Penghapusan Ujian Nasional telah menjadi diskursus yang abadi sepanjang sejarah pendidikan, dengan argumentasi yang sama kuat antar para pihak. Namun, Ujian Nasional akan tetap hadir. Bertahan sebagai penjaga kualitas pendidikan bangsa.
Pada Rapat Kerja dengan Komisi X di Gedung DPR, Perio Desember 2016, Mendikbud Muhadjir Effendy mengeluarkan wacana kebijakan soal moratorium Ujian Nasional. Biasa disingkat sebagai UN, ujian tersebut saat ini tak berperan sebagai alat ukur pendaftaran Perguruan Tinggi Negeri.

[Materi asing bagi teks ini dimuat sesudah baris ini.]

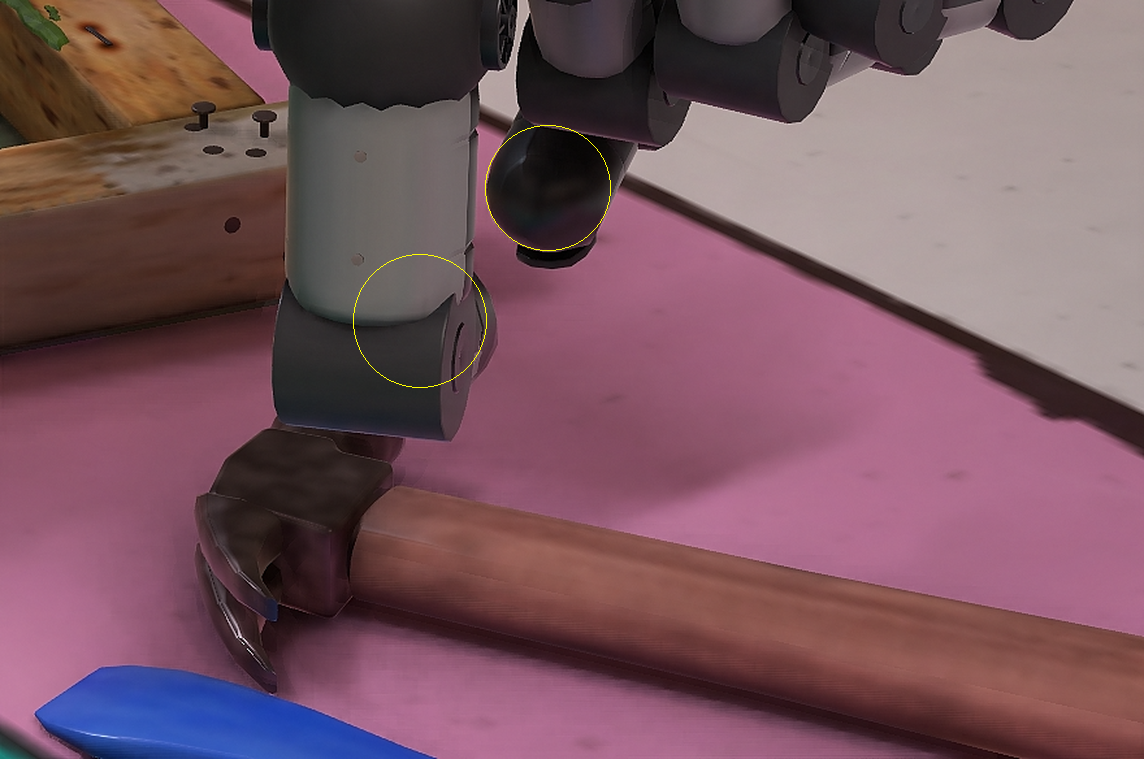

Selain itu menjelang UN, sekolah disebutnya kerap memprioritaskan mata pelajaran yang diujikan. Sehingga mata pelajaran di luar prioritas itu tidak dianggap penting. Belum lagi mempertimbangkan penggunaan soal pilihan ganda yang tidak mengajarkan siswa berpikir kritis.
“UN juga dianggap hanya menguji ranah kognitif dan beberapa mata pelajaran saja. Akibatnya cenderung mengesampingkan hakikat pendidikan untuk membangun karakter, perilaku, dan kompetensi,” kata Muhadjir.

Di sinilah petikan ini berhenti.